O cenário fica ainda mais sem sentido quando passamos a constatar que é a mulher, na maioria das vezes, a protagonista nos cuidados e asseios da família e do lar. A alma feminina está essencialmente ligada a características tais como sensibilidade, criatividade e senso de cuidado, com o outro e com o meio ambiente. E para promover o desenvolvimento sustentável, esse cuidado é fundamental para impulsionar o movimento de transformação do status quo.

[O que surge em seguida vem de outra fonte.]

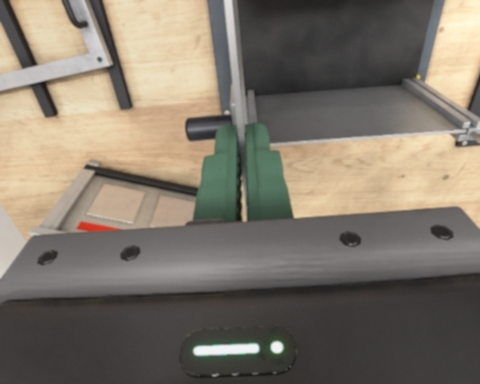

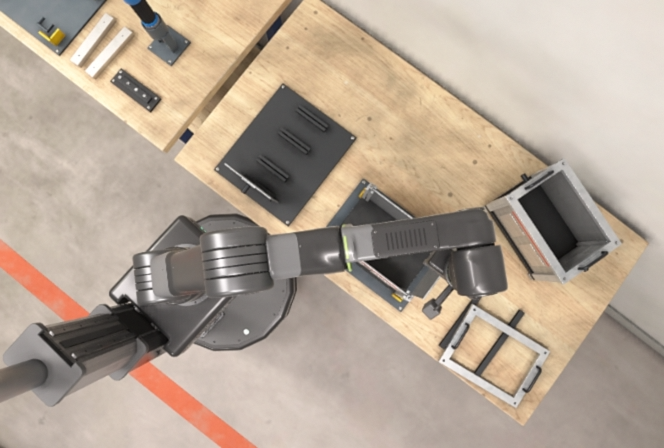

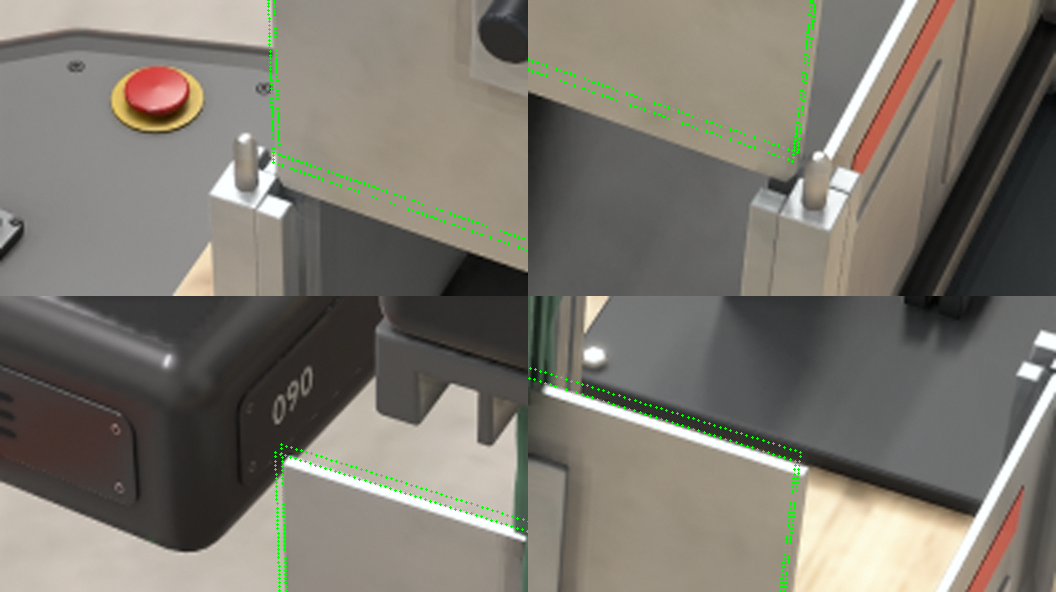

Diante desse contexto, é inconcebível a formulação de estratégias e políticas públicas e privadas para se atingir a universalização do saneamento básico que não tenham a mulher como um elo fundamental para o acesso a condições sanitárias dignas a todos os habitantes do planeta.  

Para fomentar essa transformação, o Instituto Iguá apoia o acesso à água tratada e ao saneamento para comunidades em situação de vulnerabilidade social; estimula a criação de soluções inovadoras; desenvolve iniciativas educativas em relação à importância do ciclo da água para a sociedade como um todo; e, visando contribuir com um impacto sistêmico e em maior escala, contribui com a formulação de políticas públicas para o setor. Isso tudo buscando sempre envolver outros atores e parceiros estratégicos, pois acreditamos que juntos certamente vamos mais longe.

Uma das nossas iniciativas coletivas é o Comunidade Lab realizado na Vila Moraes (no município de São Bernardo do Campo, grande São Paulo), comunidade onde residem cerca de 500 famílias (boa parte delas liderada por mulheres), sem nenhuma estrutura de coleta e tratamento de esgoto. Isso expõe essa população à saúde precária e aos impactos negativos no desenvolvimento cognitivo e educacional de crianças e adolescentes, além de impactos de ordem econômica e ambiental, com a contaminação do solo e dos cursos d’água, já que se trata de uma área de preservação ambiental próximo à Represa Billings. Em parceria com a Associação Biosaneamento, Scania e diversos outros parceiros, o trabalho tem sido transformar a comunidade em um laboratório a céu aberto, através da implantação de tecnologias descentralizadas, acessíveis e sustentáveis para a coleta e tratamento do esgoto, assim como do envolvimento da população local na sua implantação e manutenção. Os esgotos e resíduos domésticos são usados para a geração de biogás e biofertilizante. A ação aumenta a qualidade de vida, a conscientização ambiental e proporciona dignidade aos moradores. E o aprendizado é sistematizado possibilitando a replicação da experiência em tantas outras comunidades no Brasil e tornando o case um exemplo prático de caminhos coletivos entre os diversos setores e a sociedade civil, em prol do desenvolvimento de cidades sustentáveis e resilientes.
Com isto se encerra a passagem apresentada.